G-protein-coupled receptor kinase 2 (GRK2) is an enzyme that in humans is encoded by the ADRBK1 gene. GRK2 was initially called Beta-adrenergic receptor kinase (βARK or βARK1), and is a member of the G protein-coupled receptor kinase subfamily of the Ser/Thr protein kinases that is most highly similar to GRK3(βARK2).

== Functions ==

G protein-coupled receptor kinases phosphorylate activated G protein-coupled receptors, which promotes the binding of an arrestin protein to the receptor. Arrestin binding to phosphorylated, active receptor prevents receptor stimulation of heterotrimeric G protein transducer proteins, blocking their cellular signaling and resulting in receptor desensitization. Arrestin binding also directs receptors to specific cellular internalization pathways, removing the receptors from the cell surface and also preventing additional activation. Arrestin binding to phosphorylated, active receptor also enables receptor signaling through arrestin partner proteins. Thus the GRK/arrestin system serves as a complex signaling switch for G protein-coupled receptors.

GRK2 and the closely related GRK3 phosphorylate receptors at sites that encourage arrestin-mediated receptor desensitization, internalization and trafficking rather than arrestin-mediated signaling (in contrast to GRK5 and GRK6, which have the opposite effect). This difference is one basis for pharmacological biased agonism (also called functional selectivity), where a drug binding to a receptor may bias that receptor’s signaling toward a particular subset of the actions stimulated by that receptor.

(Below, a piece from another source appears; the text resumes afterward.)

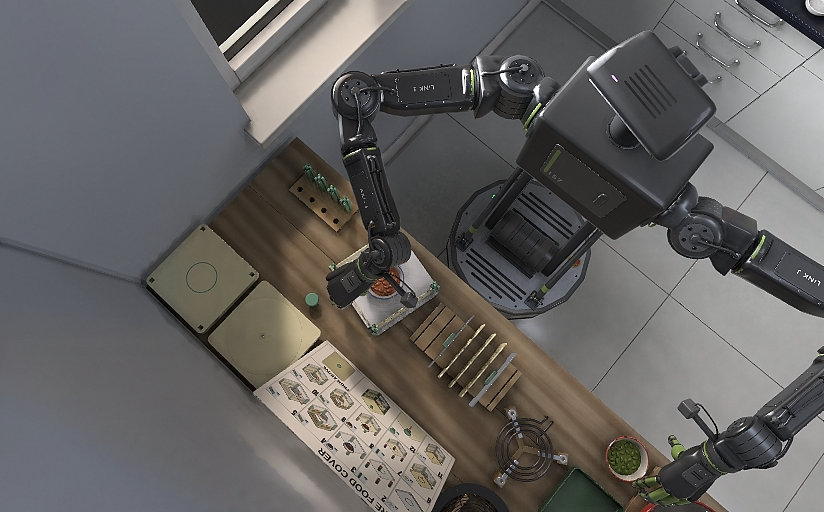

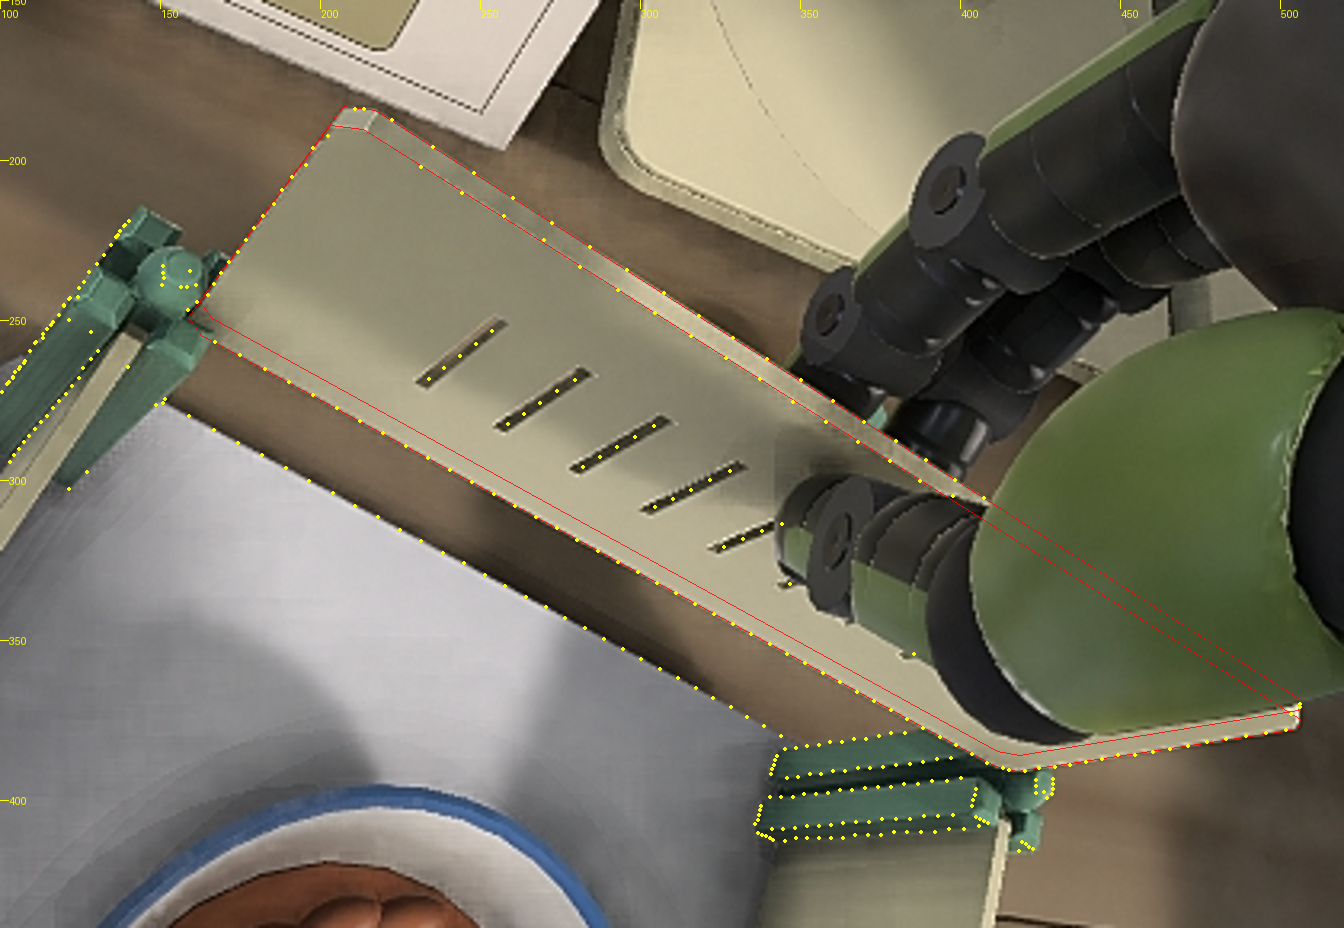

GRK2 is expressed broadly in tissues, but generally at higher levels than the related GRK3. GRK2 was originally identified as a protein kinase that phosphorylated the β2-adrenergic receptor, and has been most extensively studied as a regulator of adrenergic receptors (and other GPCRs) in the heart, where it has been proposed as a drug target to treat heart failure. Strategies to inhibit GRK2 include using small molecules (including Paroxetine and Compound-101) and using gene therapy approaches utilizing regulatory domains of GRK2 (particularly overexpressing the carboxy terminal pleckstrin-homology (PH) domain that binds the G protein βγ-subunit complex and inhibits GRK2 activation (often called the “βARKct”), or just a peptide from this PH domain).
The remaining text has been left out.